Потом я нашел на себе следы его зубов и ногтей, а в тот момент не чувствовал ничего. Только успел сообразить, что он не борец, раз понадеялся на дубинку. Когда он собрался меня душить, я захватил его руку и бросил через себя. Теперь он лежал передо мной – как раньше Дексий перед ним ошеломленный, голова висит с обрыва – уже готов... Он, наверно, так и не сообразил что к чему, пока не полетел вниз. Тогда он снова раскрыл рот, но уже не смеялся больше: у кромки воды там большой круглый валун, вроде черепахи, – об него он и расколол себе череп. Как раз в том месте утес высок.

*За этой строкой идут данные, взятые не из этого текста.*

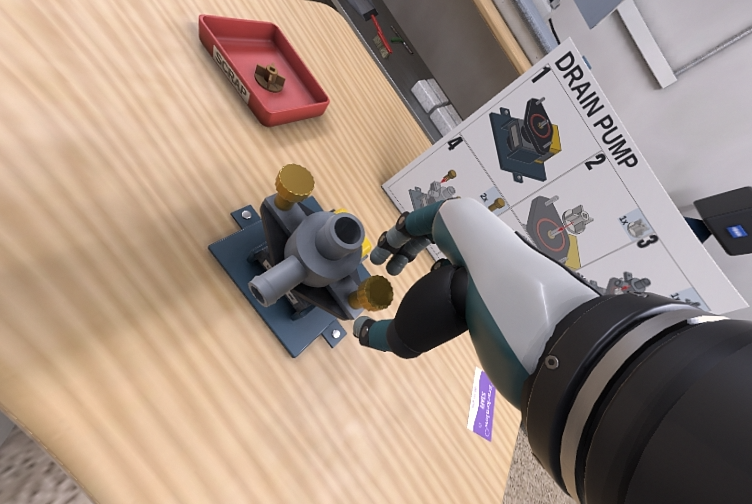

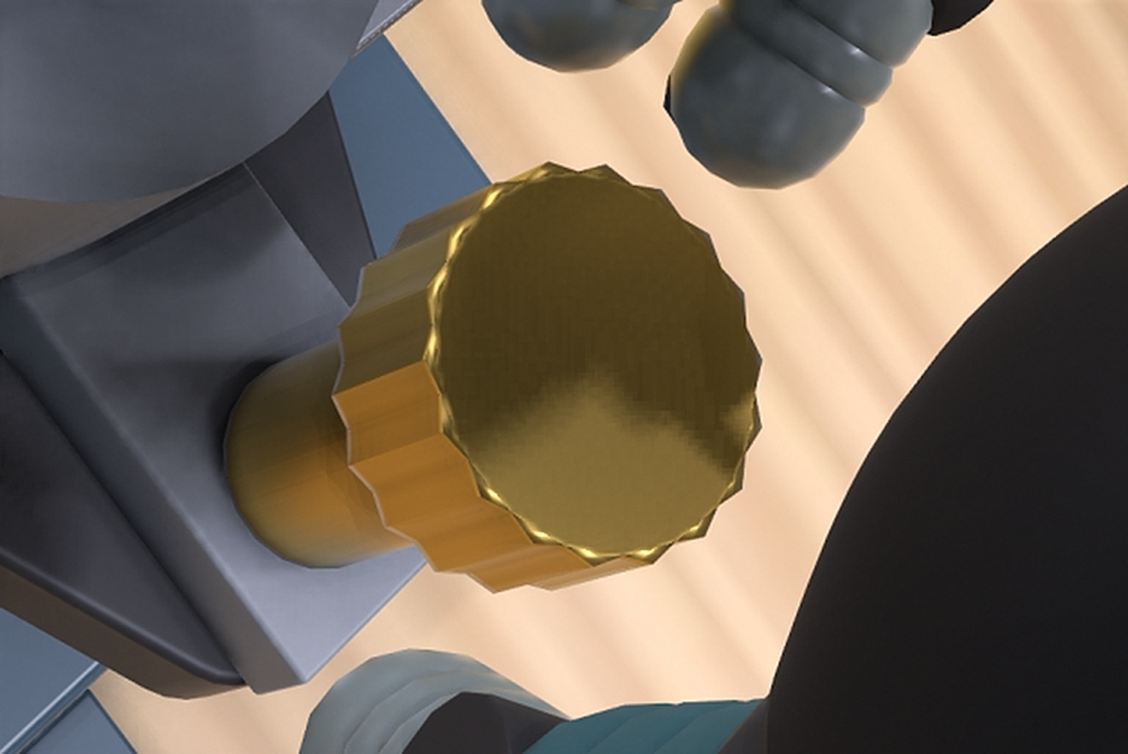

Я пошел посмотреть, что с Дексием. Он лежал мертвый поперек острой скалы, торчавшей из воды; море шевелило его белую тунику и каштановые волосы... Я спустился к нему по обрыву, сколько мог, и бросил на него земли, чтоб он мог отправиться в свой путь. Пообещал, что, как только смогу, принесу ему жертву... Одну, которая нужней всего убитому, я уже принес.

Я кормил коней и запрягал их – и сравнивал свою неуклюжесть с его отточенным искусством... Поднялся на колесницу, подобрал вожжи и ощутил, что значит остаться одному.